SHuang-Broad commented 7 years ago

@jrobinso @sjackman , just to clarify (both of you mostly likely already know this): the SA tags for all the chimeric alignments of a sequence are not the same. An alignment is not going to put itself into its SA tag.

SHuang-Broad commented 7 years ago

In the mean time, I've been looking into complex SV's. And one of the signature of complex SV is that a long read (might be an locally assembled sequence) might produce a large collection of alignments (I've seen up to 10), but some of them have low mapping quality and short alignment length. It might worth thinking about how such small "noise" could be filtered.

EDIT

One example is here

sjackman commented 7 years ago

Not just for chimeric alignments, but I've for a long time wished for a feature to filter alignments displayed by IGV by mapping quality (MAPQ), alignment score (AS:i or AS:f for Long Ranger), and number of mismatches (NM:i). For example, AS ≥ 100 & NM < 5. Filtering by percent identity or percent query coverage could be useful too, but trickier since these don't usually have SAM tags.
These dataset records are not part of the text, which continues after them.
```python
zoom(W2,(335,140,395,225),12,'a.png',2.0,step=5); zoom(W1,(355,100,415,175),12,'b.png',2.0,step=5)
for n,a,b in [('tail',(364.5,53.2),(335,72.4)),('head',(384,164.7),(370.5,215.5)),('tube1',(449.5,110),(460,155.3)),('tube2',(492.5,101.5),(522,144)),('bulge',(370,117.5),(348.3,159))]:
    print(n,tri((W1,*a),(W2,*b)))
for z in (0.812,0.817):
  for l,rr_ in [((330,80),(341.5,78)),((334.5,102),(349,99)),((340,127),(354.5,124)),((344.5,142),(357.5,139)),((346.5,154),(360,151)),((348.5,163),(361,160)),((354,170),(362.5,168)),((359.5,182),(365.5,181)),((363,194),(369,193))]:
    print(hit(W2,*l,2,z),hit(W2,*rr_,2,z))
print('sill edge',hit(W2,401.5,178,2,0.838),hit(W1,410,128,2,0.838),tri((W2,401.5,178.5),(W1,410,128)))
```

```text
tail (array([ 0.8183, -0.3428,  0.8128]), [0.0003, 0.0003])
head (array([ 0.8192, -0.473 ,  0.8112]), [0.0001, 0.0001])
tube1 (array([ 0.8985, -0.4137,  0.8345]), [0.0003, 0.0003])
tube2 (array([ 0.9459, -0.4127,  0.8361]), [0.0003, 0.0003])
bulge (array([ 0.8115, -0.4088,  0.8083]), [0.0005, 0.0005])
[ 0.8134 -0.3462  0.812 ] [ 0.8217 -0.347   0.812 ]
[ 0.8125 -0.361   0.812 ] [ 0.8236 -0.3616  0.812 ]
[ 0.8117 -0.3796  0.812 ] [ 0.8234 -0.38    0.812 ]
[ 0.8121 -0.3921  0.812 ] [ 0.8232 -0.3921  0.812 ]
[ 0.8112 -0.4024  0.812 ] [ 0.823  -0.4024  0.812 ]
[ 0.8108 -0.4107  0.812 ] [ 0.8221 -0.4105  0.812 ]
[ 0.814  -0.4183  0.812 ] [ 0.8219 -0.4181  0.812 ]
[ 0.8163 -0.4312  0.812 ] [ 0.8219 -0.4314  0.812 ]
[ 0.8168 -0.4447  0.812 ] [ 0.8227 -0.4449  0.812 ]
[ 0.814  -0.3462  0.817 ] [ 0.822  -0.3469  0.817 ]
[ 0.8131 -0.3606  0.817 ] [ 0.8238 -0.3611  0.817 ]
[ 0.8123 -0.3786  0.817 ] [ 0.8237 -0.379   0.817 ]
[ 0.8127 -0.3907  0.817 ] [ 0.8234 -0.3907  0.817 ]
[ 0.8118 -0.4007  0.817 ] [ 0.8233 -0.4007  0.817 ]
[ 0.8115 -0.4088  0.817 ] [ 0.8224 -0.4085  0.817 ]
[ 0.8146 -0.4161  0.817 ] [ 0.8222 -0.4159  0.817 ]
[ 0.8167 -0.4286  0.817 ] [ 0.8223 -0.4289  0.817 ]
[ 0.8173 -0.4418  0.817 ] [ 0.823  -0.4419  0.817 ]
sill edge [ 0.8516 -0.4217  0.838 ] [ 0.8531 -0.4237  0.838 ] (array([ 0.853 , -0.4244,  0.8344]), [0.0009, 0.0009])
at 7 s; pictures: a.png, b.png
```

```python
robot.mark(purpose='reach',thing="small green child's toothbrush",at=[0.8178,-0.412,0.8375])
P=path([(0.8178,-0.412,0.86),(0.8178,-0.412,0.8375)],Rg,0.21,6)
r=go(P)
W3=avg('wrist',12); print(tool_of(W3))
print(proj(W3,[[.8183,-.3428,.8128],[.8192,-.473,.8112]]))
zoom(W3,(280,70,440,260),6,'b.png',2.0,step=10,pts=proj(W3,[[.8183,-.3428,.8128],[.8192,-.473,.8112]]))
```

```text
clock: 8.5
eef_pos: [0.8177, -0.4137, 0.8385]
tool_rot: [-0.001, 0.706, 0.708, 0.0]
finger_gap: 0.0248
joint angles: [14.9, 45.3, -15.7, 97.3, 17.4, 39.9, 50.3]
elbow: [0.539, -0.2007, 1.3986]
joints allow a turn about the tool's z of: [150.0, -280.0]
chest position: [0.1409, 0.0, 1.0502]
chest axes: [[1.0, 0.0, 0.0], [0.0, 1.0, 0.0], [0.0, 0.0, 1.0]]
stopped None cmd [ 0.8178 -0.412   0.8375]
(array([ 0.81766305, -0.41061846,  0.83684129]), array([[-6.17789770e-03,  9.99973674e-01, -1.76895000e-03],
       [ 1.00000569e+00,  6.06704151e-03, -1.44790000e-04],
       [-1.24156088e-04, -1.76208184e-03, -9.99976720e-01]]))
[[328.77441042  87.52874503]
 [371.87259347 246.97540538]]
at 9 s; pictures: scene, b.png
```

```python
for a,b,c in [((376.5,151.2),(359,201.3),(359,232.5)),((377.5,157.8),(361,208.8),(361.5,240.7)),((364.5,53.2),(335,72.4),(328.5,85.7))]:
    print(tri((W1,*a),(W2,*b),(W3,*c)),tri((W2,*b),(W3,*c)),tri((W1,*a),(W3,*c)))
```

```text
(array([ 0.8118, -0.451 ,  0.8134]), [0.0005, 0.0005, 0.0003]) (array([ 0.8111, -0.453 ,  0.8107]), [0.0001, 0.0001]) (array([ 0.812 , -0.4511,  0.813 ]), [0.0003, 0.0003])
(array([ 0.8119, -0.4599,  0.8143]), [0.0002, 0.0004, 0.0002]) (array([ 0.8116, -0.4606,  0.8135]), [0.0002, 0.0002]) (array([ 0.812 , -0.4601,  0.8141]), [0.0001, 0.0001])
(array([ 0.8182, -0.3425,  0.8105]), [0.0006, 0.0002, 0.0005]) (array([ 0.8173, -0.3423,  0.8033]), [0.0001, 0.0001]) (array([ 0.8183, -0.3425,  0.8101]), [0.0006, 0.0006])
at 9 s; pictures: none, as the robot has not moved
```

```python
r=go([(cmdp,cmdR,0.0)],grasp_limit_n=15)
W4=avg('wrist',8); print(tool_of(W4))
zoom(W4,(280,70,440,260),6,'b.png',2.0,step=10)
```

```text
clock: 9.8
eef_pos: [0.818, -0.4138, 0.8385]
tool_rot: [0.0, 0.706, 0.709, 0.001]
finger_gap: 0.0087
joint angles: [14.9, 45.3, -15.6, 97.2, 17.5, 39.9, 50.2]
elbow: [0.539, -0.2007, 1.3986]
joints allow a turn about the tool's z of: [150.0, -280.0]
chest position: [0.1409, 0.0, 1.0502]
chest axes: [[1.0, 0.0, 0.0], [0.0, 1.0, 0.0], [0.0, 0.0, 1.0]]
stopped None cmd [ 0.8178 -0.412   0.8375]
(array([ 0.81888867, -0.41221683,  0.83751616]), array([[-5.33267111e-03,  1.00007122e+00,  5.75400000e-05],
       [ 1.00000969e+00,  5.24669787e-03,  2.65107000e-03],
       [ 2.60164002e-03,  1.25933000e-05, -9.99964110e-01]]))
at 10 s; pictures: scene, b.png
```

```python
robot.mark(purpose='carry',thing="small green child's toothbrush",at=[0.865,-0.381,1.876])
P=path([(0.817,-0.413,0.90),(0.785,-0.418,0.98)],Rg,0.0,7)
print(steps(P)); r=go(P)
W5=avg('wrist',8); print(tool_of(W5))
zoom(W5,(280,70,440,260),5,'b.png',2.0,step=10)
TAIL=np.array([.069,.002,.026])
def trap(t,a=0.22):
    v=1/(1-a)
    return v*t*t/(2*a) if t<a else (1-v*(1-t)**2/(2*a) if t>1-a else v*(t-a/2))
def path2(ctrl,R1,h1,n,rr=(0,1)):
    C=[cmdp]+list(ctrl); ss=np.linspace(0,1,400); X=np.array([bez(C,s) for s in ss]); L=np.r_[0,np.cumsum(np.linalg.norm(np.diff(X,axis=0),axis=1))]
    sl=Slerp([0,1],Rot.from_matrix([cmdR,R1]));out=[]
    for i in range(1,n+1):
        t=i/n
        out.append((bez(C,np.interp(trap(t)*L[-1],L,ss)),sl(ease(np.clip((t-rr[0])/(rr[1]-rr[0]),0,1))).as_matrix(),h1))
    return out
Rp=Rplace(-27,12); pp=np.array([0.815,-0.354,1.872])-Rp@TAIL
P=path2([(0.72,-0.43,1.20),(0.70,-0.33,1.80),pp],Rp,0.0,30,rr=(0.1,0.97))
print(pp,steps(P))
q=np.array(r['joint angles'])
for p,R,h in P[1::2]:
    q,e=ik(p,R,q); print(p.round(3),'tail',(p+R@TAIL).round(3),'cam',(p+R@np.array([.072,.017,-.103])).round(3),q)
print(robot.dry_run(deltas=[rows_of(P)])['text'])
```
jrobinso commented 5 years ago

@sjackman @amwenger @SHuang-Broad This is a long thread with many good suggestions. However its 2 years old. I'm trying to clear up open IGV issues. If any of the specific suggestions here are still relevant, I suspect they are, could you indicate it, or better open an issue for that suggestion and reference this issue.

oneillkza commented 4 years ago

@jprobinso, just noting that Shaun's suggestion of a "split screen by supplementary alignment" is also one I've been asking for, and would definitely be very useful! https://github.com/igvteam/igv/issues/298#issuecomment-305267693

jrobinso commented 4 years ago

@oneillkza I just opened an explicit issue for this. All the issues tagged "3rd gen" are up next for IGV development. As you may or may not know I also do the igv.js and juicebox.js development, so I rotate, IGV is up again next week and hope to release these by the end of the month.

oneillkza commented 4 years ago

Thanks @jprobinso, that's great news!

PS: I do still have it on my to-do list to get you a small example Nanopore bam file. I'm also a little snowed under right now!

jrobinso commented 4 years ago

@oneillkza no problem, were you the one that reported the "3rd gen preferences don't do anything"? there were 2 issues there, 1 is fixed (in snapshot build), and there is now an explicit menu to just set it.

oneillkza commented 4 years ago

Yep, that was me! Thanks -- I'll check out the snapshot. I also linked you a Nanopore bam for testing.